“The fundamental question facing society is whether we see prisons as warehouse to store the incorrigible or greenhouses to restore the redeemable.“ The Bishop of Liverpool, BBC Radio 4.
My project focuses on the architecture of empowerment within the typology of control: the Prison.
In recognising the balance between power (control) and empowerment (education) that must exist in a
prison my project starts to address the issue of reform by enabling an architecture that above all supports learning and personal wellbeing.
Theoretically, the aim of the project is to readdress the balance between education and punishment in a building typology that has remained unchanged for centuries. Research states that two thirds of prisoners re-offend within two years of release. This statistic proves that the prison system is failing both prisoners and taxpayers “at an annual cost of more than £11bn.”

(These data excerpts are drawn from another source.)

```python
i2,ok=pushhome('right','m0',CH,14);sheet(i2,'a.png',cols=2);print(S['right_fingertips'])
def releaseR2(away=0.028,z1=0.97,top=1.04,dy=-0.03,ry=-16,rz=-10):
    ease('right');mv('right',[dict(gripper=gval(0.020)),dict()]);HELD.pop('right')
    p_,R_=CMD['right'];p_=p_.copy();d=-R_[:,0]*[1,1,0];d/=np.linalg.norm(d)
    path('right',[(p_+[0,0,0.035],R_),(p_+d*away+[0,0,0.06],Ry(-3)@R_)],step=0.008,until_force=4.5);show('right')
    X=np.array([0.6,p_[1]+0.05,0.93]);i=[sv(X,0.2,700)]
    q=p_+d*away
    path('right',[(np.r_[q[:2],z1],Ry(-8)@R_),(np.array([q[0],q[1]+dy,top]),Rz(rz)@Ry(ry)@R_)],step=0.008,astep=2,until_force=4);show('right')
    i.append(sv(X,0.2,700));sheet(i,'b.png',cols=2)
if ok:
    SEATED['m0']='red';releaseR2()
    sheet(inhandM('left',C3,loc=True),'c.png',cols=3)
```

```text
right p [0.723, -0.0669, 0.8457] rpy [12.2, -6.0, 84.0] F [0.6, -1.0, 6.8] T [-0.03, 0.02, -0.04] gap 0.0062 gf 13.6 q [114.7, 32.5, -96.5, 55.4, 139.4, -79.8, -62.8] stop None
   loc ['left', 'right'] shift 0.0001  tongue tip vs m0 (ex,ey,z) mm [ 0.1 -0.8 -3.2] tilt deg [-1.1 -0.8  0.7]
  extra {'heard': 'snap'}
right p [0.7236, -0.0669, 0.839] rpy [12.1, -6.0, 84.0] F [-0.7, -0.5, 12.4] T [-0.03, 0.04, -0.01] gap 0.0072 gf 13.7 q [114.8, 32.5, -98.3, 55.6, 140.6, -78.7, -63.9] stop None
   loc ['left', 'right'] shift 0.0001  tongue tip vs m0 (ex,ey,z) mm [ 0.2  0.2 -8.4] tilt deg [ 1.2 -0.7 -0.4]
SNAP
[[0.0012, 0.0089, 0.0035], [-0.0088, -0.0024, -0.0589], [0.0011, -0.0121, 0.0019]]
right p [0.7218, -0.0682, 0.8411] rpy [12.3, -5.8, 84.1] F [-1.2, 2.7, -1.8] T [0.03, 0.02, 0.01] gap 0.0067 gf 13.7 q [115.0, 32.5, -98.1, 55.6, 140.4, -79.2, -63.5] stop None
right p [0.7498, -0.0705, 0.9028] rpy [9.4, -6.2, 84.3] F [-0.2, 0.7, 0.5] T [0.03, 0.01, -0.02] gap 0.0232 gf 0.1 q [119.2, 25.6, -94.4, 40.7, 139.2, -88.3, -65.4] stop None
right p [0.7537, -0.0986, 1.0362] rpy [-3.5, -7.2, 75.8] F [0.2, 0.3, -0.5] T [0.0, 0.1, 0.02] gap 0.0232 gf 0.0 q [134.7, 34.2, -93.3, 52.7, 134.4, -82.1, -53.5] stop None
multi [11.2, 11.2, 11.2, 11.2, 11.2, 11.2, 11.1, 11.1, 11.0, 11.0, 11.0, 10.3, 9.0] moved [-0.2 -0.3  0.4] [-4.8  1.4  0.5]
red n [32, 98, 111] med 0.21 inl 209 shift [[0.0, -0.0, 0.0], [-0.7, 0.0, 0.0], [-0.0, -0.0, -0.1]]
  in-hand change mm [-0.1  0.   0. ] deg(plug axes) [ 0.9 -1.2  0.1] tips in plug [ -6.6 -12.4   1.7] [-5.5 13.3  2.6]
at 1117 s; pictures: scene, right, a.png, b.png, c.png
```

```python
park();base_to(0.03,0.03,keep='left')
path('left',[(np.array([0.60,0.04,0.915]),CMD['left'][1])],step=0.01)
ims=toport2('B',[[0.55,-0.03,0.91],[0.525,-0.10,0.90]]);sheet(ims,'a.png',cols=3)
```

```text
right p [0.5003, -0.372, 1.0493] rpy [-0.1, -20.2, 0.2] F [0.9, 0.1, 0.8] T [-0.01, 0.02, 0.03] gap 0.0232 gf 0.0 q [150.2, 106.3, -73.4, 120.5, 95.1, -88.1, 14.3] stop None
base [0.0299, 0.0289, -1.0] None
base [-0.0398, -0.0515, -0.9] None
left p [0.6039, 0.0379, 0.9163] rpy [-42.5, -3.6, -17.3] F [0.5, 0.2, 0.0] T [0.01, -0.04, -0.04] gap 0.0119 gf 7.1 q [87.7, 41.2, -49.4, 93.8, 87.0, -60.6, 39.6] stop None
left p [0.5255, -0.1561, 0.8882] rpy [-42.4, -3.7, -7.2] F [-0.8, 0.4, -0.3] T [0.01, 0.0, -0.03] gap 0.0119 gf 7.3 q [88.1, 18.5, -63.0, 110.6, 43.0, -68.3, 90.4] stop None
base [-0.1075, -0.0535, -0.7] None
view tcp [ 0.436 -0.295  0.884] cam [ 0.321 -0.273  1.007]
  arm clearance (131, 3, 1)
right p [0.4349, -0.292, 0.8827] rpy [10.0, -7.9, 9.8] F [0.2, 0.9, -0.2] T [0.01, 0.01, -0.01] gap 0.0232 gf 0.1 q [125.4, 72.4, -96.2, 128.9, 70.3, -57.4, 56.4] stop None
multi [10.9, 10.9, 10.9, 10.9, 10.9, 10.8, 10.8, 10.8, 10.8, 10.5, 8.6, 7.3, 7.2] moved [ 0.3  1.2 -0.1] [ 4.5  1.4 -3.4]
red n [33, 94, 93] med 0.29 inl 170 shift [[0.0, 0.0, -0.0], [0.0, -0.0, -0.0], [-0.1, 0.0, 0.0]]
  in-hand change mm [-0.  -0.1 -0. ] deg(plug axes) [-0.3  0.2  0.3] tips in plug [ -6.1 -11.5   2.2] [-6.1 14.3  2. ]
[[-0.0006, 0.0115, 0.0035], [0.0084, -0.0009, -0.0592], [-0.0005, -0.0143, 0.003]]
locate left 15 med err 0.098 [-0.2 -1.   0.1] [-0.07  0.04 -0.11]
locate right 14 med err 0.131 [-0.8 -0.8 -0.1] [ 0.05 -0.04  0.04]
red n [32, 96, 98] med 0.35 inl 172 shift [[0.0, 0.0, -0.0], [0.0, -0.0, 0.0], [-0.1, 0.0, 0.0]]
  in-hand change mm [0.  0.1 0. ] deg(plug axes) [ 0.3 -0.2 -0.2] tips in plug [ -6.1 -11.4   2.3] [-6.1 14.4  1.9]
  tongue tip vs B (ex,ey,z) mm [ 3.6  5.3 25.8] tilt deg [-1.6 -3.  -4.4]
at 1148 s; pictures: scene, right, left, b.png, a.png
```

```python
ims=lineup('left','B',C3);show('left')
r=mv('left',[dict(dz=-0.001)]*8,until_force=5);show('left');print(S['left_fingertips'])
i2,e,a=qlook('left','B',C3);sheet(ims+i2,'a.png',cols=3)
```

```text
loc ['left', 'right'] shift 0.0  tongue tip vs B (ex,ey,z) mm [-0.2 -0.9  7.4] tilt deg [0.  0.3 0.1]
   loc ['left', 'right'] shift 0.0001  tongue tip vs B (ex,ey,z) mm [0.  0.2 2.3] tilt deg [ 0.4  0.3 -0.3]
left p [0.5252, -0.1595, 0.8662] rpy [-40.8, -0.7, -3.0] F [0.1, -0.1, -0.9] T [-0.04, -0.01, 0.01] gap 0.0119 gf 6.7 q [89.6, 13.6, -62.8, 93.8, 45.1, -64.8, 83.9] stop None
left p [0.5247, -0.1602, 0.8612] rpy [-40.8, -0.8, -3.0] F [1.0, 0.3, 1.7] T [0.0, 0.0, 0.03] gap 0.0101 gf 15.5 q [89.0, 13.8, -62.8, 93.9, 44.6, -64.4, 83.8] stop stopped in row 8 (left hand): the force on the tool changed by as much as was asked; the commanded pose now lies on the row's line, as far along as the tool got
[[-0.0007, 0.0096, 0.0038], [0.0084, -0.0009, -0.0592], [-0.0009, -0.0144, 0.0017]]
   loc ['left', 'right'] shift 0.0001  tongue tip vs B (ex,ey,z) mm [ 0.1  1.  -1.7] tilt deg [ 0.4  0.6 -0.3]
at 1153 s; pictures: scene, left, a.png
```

The success of a prison is reliant on its inhabitants learning to change for the better, yet the dehumanising effects of the architecture undermine most human efforts of support. My project re-forms the physical structure of the prison, breaking in up into the domestic scale, and in doing so becomes an exercise in master planning and urban design. Spaces for living, learning and working typically separated in the ‘real world’ have, in prison, merged under one roof and my project plans to reverse this.
Essentially my design aims to set a new standard in prison design, where value for money extends beyond the cost of construction, maintenance and management and takes into consideration prison re-admissions and the crime rate.